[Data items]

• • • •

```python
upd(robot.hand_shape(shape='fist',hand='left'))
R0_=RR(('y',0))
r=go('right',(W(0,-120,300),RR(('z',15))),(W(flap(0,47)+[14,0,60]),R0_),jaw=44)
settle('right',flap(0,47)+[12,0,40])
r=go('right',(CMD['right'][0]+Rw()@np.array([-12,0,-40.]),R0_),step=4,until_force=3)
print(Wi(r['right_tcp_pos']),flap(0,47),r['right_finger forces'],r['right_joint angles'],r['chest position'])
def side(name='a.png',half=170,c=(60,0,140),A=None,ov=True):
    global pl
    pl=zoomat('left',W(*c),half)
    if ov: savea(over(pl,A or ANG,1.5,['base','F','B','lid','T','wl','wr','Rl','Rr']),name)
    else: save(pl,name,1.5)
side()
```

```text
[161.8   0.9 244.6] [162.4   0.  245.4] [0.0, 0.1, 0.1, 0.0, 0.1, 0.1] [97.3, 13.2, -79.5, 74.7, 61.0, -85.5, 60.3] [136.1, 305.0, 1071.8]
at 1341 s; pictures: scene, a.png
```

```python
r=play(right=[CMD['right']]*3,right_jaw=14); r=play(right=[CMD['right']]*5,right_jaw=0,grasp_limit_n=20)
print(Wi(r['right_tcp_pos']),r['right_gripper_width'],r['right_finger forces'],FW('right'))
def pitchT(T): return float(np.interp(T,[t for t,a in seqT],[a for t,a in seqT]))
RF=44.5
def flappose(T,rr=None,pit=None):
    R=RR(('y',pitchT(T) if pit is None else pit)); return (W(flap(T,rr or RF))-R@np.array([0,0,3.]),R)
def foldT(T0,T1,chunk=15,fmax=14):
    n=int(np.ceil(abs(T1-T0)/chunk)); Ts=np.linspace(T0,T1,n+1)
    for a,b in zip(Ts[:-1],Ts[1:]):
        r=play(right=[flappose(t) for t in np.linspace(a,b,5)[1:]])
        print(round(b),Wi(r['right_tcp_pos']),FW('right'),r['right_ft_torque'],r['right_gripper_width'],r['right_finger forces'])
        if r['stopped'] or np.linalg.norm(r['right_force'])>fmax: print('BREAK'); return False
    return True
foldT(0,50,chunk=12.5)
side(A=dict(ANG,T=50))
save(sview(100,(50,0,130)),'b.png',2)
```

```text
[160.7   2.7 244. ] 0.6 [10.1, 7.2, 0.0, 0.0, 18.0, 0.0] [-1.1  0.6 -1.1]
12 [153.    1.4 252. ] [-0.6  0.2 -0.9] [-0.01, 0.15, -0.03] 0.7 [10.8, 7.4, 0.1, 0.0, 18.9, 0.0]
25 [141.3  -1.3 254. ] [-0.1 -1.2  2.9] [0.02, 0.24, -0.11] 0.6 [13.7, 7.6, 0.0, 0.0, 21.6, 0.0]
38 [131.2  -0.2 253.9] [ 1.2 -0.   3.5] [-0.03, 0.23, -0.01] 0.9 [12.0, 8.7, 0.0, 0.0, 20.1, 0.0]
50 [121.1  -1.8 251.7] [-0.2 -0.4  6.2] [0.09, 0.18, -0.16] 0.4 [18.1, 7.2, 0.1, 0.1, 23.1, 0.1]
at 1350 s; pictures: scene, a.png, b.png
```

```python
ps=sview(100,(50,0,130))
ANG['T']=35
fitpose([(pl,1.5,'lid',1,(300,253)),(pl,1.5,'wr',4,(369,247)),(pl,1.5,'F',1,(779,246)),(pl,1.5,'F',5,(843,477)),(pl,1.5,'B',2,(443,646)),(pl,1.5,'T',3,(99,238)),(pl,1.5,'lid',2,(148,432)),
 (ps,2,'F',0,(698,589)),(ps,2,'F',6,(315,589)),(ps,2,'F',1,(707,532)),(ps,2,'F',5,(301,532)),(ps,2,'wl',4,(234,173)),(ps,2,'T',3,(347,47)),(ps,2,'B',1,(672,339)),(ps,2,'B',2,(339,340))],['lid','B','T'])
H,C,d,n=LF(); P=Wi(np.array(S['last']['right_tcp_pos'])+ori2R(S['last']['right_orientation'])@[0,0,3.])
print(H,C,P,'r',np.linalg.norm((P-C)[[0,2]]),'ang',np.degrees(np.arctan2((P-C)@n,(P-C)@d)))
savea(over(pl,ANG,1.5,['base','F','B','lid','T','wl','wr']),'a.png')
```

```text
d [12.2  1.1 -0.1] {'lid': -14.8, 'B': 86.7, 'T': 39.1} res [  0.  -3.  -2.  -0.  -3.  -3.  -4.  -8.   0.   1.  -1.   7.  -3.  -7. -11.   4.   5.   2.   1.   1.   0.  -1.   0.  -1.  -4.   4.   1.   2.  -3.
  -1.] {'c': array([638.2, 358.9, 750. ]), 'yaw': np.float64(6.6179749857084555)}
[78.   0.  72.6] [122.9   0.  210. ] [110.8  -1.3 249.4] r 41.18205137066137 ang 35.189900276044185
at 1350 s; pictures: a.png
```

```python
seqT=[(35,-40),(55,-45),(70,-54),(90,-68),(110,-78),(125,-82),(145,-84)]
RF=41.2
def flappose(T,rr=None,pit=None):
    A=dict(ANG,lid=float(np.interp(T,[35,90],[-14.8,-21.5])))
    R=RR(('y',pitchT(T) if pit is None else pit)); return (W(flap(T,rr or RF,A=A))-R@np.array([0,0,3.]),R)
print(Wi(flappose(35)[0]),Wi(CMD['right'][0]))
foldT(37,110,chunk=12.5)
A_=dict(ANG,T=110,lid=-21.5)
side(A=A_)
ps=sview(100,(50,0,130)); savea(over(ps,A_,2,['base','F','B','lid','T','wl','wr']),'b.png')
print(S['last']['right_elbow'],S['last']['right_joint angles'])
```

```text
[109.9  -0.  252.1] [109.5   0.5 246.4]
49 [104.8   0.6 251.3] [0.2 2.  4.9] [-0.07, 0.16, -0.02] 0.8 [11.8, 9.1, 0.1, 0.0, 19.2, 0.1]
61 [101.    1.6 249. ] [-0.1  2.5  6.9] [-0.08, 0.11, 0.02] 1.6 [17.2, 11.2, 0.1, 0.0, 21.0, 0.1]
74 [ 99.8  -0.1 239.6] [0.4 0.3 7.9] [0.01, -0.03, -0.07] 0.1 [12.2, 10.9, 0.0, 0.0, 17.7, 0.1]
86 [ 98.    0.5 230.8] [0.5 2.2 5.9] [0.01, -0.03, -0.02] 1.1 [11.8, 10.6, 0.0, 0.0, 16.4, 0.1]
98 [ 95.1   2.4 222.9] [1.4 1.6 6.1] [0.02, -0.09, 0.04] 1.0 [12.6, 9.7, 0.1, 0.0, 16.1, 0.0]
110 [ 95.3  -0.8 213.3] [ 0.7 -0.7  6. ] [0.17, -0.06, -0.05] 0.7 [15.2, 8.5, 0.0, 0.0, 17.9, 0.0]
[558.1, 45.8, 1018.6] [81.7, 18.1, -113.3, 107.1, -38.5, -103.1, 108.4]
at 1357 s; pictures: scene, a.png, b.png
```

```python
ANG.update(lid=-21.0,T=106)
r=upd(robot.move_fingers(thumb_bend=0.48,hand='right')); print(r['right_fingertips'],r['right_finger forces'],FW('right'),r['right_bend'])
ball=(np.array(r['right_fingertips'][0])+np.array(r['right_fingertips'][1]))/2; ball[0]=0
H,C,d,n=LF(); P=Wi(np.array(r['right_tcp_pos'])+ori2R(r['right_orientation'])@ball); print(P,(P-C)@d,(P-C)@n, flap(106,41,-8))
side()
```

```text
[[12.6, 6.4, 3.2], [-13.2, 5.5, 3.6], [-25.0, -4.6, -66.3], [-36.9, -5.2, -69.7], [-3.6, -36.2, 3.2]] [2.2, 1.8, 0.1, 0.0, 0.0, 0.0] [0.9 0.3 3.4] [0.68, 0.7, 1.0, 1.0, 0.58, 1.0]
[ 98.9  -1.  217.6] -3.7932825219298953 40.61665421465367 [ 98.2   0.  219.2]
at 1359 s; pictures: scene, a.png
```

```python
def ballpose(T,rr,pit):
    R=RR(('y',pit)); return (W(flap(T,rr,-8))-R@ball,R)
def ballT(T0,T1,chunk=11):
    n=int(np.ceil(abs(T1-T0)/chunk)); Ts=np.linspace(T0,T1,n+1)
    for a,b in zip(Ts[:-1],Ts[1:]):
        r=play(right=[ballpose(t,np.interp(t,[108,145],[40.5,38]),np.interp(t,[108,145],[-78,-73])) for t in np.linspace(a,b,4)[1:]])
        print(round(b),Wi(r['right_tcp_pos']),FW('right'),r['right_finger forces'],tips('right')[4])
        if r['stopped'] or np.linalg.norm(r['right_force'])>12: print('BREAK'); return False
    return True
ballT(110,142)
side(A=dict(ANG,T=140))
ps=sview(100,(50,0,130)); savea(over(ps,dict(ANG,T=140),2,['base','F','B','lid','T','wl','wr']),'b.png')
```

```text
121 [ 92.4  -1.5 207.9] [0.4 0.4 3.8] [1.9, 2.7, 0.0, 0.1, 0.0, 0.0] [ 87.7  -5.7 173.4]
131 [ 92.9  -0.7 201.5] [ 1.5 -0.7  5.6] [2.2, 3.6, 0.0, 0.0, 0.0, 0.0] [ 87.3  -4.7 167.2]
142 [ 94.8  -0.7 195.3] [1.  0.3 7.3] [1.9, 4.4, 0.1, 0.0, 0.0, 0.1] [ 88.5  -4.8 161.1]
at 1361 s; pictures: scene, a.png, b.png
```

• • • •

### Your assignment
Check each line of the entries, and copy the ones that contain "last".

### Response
H,C,d,n=LF(); P=Wi(np.array(S['last']['right_tcp_pos'])+ori2R(S['last']['right_orientation'])@[0,0,3.])
print(S['last']['right_elbow'],S['last']['right_joint angles'])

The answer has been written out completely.